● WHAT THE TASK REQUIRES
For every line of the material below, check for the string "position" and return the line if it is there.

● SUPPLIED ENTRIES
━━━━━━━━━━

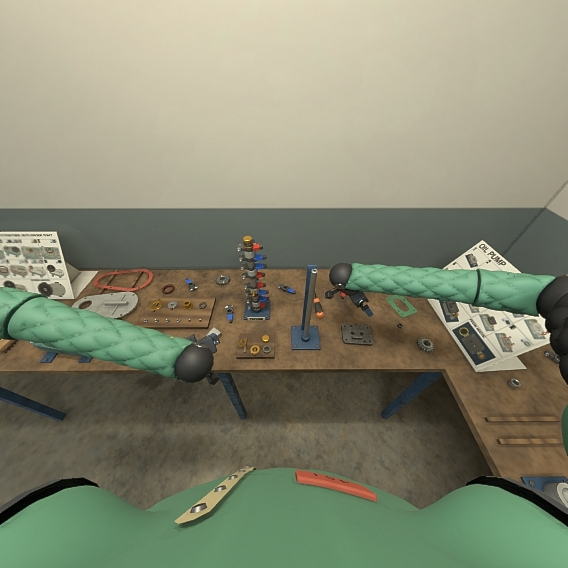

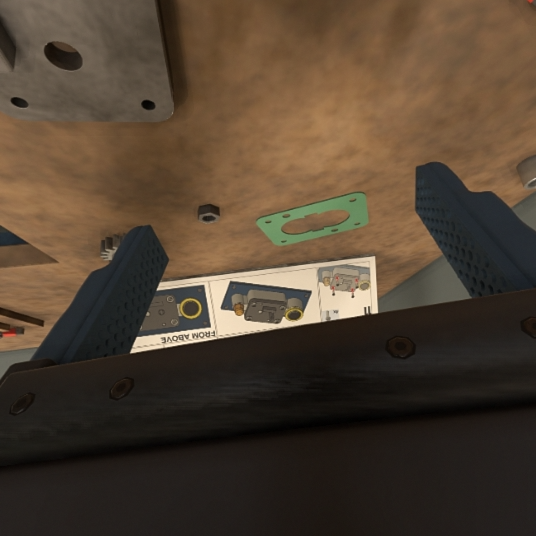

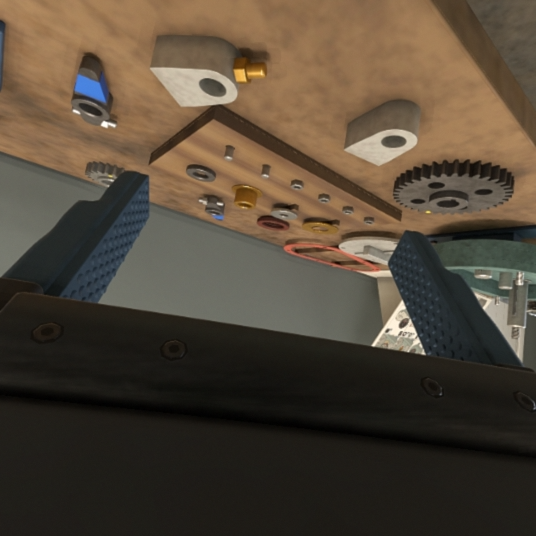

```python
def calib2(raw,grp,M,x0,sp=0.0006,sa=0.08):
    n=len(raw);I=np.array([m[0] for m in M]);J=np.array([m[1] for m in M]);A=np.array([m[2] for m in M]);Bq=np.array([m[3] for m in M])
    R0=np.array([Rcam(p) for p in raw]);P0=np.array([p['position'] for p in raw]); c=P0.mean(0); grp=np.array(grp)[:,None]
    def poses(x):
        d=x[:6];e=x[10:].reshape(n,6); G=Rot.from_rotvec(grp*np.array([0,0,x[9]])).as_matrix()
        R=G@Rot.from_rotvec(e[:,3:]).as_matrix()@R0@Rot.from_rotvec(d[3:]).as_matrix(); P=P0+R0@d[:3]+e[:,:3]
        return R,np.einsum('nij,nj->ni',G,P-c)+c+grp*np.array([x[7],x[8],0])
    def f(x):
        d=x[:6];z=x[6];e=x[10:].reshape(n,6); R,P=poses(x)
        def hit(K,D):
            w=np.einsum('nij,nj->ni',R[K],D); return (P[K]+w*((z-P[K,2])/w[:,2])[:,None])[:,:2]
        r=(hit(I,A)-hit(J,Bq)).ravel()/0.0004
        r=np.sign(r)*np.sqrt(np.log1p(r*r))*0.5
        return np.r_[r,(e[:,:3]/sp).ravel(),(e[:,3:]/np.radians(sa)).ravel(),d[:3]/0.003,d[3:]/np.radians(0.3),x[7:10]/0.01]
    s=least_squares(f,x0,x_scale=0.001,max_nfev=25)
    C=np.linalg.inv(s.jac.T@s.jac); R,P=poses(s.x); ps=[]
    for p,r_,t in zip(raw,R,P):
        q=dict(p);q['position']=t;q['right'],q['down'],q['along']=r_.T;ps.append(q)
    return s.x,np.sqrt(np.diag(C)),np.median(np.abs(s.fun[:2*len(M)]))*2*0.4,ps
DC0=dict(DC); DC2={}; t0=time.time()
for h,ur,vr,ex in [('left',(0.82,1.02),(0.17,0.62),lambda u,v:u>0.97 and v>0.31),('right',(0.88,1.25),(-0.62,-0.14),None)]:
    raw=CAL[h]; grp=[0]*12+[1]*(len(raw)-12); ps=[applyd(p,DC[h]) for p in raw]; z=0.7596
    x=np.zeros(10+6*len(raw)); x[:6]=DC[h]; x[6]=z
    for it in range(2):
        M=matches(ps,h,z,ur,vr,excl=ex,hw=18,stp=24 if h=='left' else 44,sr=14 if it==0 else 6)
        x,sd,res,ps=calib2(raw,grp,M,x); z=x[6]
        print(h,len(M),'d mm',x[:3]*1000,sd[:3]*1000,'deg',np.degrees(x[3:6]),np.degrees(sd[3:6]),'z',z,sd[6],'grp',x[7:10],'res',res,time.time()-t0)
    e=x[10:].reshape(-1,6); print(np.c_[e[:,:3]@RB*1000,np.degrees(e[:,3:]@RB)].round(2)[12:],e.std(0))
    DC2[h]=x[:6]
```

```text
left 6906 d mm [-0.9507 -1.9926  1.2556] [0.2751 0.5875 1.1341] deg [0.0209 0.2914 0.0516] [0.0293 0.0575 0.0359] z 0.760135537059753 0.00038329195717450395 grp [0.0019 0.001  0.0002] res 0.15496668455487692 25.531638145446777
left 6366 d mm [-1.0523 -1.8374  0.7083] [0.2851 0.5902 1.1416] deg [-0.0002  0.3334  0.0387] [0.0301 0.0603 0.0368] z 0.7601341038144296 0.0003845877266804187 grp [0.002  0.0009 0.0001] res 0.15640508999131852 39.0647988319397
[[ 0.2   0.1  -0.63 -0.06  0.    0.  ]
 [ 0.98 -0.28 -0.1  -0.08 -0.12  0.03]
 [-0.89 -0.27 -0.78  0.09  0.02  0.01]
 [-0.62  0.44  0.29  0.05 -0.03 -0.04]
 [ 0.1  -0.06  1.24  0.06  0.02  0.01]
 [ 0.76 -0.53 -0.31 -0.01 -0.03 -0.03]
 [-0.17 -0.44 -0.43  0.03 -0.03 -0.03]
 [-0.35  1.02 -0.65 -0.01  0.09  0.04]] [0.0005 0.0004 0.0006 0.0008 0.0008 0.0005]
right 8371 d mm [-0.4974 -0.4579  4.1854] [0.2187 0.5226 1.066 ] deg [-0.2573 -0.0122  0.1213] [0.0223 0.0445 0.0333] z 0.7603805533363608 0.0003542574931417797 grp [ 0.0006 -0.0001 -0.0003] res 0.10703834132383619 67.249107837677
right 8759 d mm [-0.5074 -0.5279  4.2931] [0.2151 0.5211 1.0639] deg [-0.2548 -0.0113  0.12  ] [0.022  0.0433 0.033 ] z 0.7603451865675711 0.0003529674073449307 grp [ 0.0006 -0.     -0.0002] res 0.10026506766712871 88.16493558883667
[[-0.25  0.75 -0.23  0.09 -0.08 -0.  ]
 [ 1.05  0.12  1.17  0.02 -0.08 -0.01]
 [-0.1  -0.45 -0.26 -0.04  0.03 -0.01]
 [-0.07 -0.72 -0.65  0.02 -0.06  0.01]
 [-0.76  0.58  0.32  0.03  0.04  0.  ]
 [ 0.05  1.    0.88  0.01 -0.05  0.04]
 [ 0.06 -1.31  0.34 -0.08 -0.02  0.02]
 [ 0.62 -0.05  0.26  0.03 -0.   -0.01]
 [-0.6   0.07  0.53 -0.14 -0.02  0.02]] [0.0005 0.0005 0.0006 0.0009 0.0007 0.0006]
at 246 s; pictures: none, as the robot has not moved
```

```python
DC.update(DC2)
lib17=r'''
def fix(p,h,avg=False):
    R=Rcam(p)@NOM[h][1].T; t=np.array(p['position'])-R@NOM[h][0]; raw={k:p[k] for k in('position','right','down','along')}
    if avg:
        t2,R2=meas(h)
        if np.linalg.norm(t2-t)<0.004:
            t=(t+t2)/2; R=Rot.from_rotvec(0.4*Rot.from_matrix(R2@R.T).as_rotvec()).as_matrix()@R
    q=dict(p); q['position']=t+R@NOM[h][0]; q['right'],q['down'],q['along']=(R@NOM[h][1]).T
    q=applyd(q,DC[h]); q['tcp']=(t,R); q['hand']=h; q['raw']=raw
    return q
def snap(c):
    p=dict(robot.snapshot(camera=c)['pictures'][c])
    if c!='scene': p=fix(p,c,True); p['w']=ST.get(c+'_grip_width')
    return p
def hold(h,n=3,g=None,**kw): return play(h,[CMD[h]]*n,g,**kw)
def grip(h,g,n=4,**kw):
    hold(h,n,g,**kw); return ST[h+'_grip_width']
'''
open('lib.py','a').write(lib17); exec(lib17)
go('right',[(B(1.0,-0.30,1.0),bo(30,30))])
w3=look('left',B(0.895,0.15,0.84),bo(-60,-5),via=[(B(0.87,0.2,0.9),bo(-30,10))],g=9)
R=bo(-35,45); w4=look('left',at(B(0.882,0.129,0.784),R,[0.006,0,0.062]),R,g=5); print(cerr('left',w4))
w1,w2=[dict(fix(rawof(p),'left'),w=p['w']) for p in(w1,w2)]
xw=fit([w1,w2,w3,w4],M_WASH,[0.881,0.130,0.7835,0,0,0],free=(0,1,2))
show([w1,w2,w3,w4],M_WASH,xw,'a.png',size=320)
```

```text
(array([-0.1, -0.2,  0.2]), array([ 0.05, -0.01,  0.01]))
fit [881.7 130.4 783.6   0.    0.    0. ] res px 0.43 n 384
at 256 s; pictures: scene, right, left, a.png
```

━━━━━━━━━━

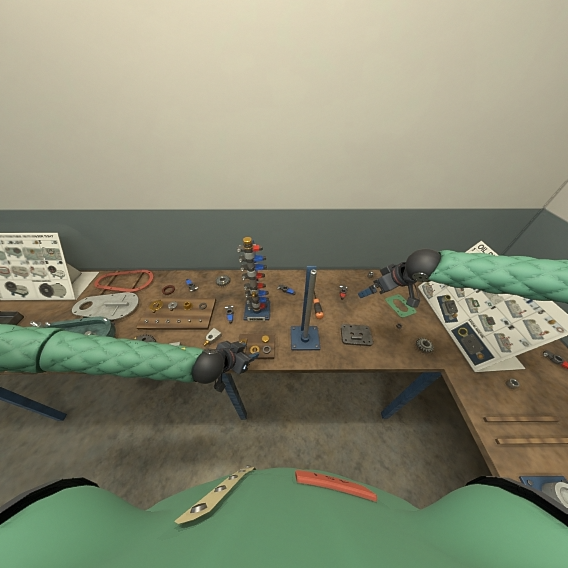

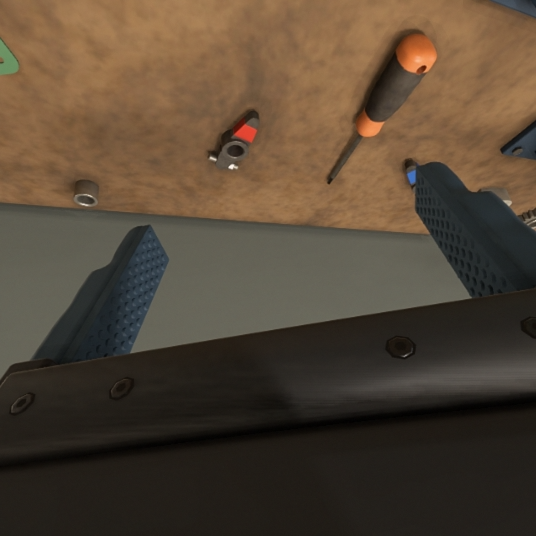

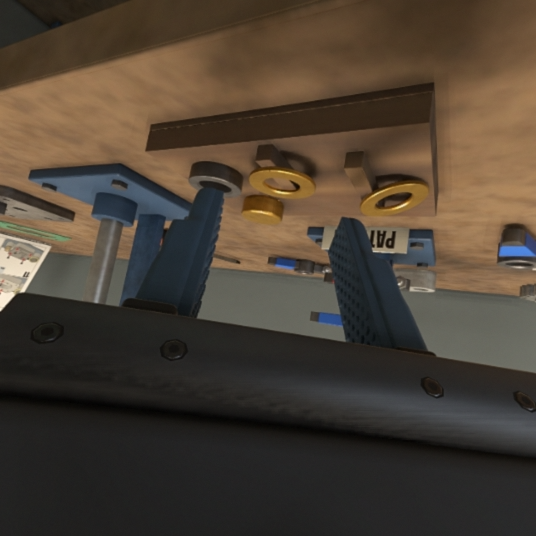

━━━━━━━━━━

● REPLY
    R0=np.array([Rcam(p) for p in raw]);P0=np.array([p['position'] for p in raw]); c=P0.mean(0); grp=np.array(grp)[:,None]
        q=dict(p);q['position']=t;q['right'],q['down'],q['along']=r_.T;ps.append(q)
    R=Rcam(p)@NOM[h][1].T; t=np.array(p['position'])-R@NOM[h][0]; raw={k:p[k] for k in('position','right','down','along')}
    q=dict(p); q['position']=t+R@NOM[h][0]; q['right'],q['down'],q['along']=(R@NOM[h][1]).T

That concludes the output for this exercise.